Aansprakelijkheid van X in privé
De kantonrechter ziet in de omstandigheden van het onderhavige geval aanleiding om ook X in privé aansprakelijk te houden voor de gevolgen van het ongeval. De omstandigheden leiden de kantonrechter tot de conclusie dat er ook tussen X in privé en werknemer sprake is van een arbeidsovereenkomst. Aan alle criteria daarvoor wordt voldaan. Werknemer verrichtte, zoals beide partijen van aanvang aan voor ogen stond, het overgrote deel van zijn werkzaamheden voor X in privé. Er is sprake van een gezagsverhouding.
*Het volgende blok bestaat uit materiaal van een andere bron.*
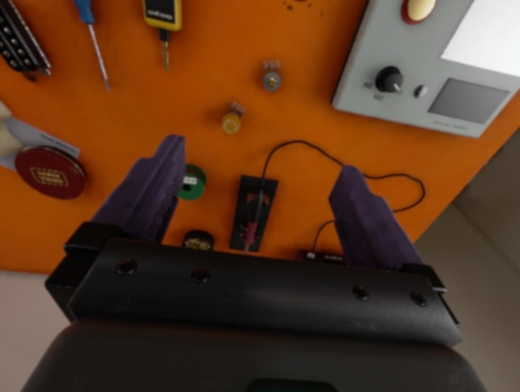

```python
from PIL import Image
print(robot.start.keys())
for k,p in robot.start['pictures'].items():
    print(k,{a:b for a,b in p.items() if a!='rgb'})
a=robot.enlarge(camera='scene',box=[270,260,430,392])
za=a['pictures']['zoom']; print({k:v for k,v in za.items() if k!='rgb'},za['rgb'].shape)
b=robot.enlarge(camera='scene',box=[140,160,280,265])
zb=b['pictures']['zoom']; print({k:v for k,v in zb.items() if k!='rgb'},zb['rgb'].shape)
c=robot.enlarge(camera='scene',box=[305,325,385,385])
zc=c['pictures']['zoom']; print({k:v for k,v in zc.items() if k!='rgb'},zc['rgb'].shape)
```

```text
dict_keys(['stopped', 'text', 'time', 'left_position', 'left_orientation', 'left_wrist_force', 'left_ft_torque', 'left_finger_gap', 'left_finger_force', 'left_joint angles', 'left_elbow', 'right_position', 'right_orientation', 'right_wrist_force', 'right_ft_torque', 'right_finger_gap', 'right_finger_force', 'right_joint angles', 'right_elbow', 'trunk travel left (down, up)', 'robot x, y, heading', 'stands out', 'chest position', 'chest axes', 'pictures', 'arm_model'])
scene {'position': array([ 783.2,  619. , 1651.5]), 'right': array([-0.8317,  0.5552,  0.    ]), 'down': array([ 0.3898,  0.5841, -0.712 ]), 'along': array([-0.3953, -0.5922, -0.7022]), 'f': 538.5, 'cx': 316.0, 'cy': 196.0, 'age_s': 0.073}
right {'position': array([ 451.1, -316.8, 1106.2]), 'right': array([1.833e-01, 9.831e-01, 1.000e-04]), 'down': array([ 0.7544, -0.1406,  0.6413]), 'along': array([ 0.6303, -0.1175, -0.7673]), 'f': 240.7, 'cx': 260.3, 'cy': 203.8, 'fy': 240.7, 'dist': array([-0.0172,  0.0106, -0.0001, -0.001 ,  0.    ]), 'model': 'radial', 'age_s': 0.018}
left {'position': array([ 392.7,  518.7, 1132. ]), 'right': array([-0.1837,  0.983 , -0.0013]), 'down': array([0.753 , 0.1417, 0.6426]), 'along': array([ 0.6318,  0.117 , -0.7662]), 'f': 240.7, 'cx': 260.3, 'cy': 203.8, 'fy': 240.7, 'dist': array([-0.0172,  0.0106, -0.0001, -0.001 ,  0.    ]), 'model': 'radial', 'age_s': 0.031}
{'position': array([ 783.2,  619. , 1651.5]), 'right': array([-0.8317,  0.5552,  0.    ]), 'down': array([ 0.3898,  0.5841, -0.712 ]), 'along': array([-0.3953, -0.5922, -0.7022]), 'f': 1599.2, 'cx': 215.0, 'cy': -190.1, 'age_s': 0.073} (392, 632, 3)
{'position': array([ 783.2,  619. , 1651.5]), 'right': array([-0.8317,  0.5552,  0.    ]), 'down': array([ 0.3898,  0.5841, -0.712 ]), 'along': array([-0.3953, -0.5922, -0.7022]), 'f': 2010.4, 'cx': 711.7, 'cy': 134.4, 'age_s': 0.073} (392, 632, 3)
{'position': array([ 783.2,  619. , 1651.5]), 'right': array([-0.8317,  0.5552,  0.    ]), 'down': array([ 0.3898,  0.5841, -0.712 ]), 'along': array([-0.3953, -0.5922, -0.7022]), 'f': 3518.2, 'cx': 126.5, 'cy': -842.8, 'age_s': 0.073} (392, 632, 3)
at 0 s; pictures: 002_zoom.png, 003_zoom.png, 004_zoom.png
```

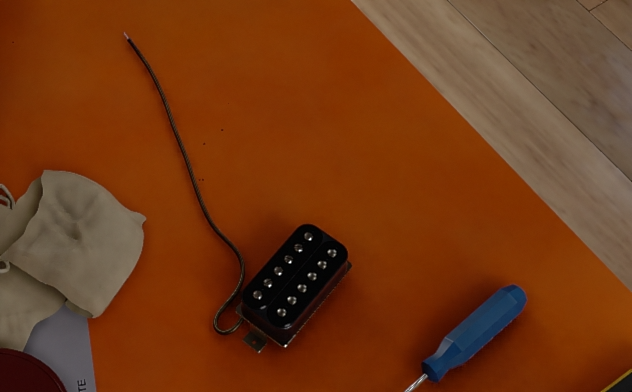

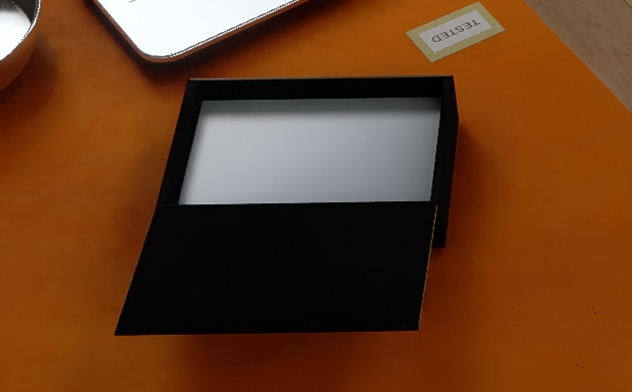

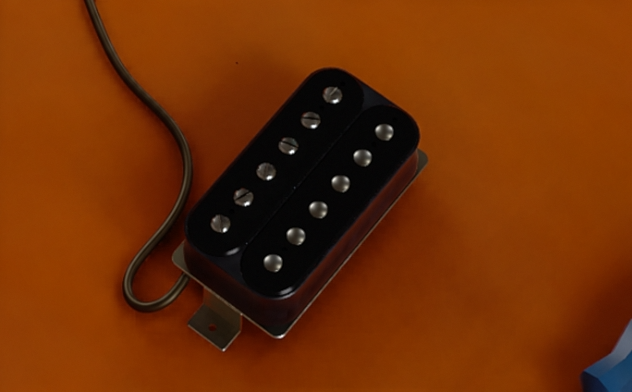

Dat het loon door de bv werd betaald doet in dit verband niet ter zake. Aan die keuze liggen slechts fiscale motieven ten grondslag. Aldus houdt de kantonrechter het ervoor dat werknemer de arbeidsovereenkomst met twee werkgevers is aangegaan. Ook X in privé heeft zich in het kader van de arbeidsovereenkomst te houden aan de bepalingen van artikel 7:658 lid 1 en 2 BW. Op dezelfde gronden als hiervoor bij de aansprakelijkheid van de bv aan de orde zijn gekomen, is de heer X in privé aansprakelijk: aan de zorgverplichtingen is niet, althans onvoldoende voldaan en van opzet of bewuste roekeloosheid van werknemer is geen sprake. De kantonrechter zal voor recht verklaren dat zowel de Vennootschap als X in persoon, gelet op artikel 6:102 BW hoofdelijk, jegens werknemer aansprakelijk zijn voor de materiële en immateriële schade die werknemer heeft geleden en nog zal lijden ten gevolge van het hem op 16 december 2015 overkomen ongeval.
Voorschot
De kantonrechter zal het verzoek om de Vennootschap en de heer X hoofdelijk te veroordelen aan werknemer een voorschot op de door hem geleden en nog te lijden schade te betalen, toewijzen, zij het voor een lager bedrag dan gevorderd. Gelet op al hetgeen over de schade naar voren is gekomen enerzijds en op het feit dat reeds een voorschot van € 25.000 is betaald anderzijds, acht de kantonrechter het aangewezen een voorschot op de schadevergoeding van € 75.000 toe te wijzen.